Dorothy spent the rest of that morning attending to her duties in the bakery. Mrs. P came in that morning with a horrible cough so Dorothy, after much convincing, managed to send her home. Thursdays were slow days anyway.
Everyone wanted to wait til Saturday so they could swoop in and get the cheap bread. She didn't blame them.

It was safe to say though, that Dorothy was officially bored. With the slow business on Thursdays and Mrs. P being sick. She didn't have anyone to talk to. Only the gramophone to keep her company as she sung to the lovely tunes that crackled out of the fine machinery.

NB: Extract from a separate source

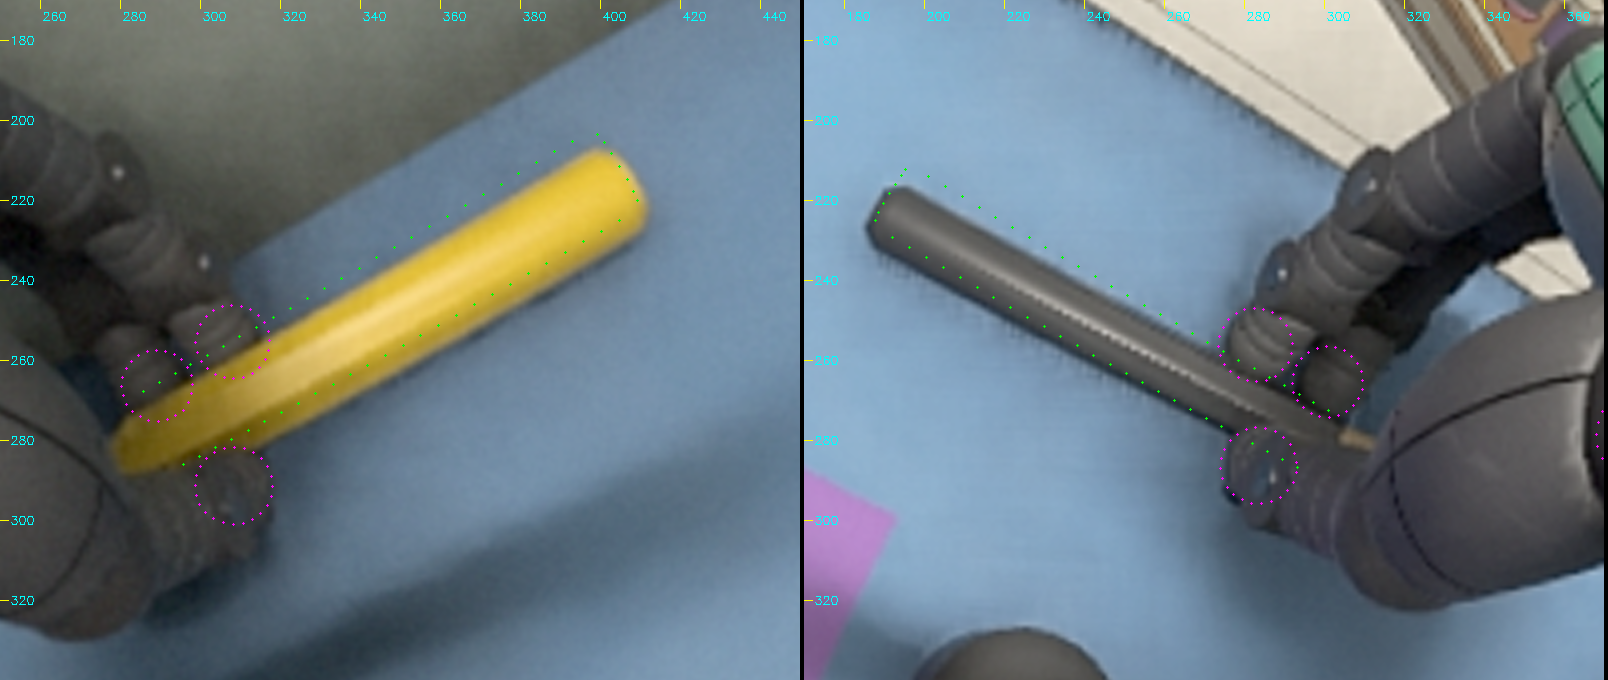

The gramophone started buffering weirdly, small blips of peculiar sounds flitted out sporadically, becoming louder and louder.

She fiddled with the needle on the board and only huffed. She turned it off in a hopes that it would be ok when she turned it back on again, only to realise that when she turned it off, the sounds didn't stop.
And they were still getting louder.

Dorothy looked back into the shop of the bakery, her brows furrowed - there was no one there.

Peaking out of the shop windows, she saw a van with men surrounding it and walking in front.
Men, with guns.

A rather Pompous looking man with a nasally South London accent was barking orders.

She scrunched her nose at the greasy looking man.

When he got around 20 metres away from the bakery, he stopped. The men held up their guns in front of them.

Dorothy did not fear guns. She heard the shots every night where she lived. She only feared those who could pull the trigger.

It was only when the pompous man stepped off the van and carried on rambling did she realise there was a second party.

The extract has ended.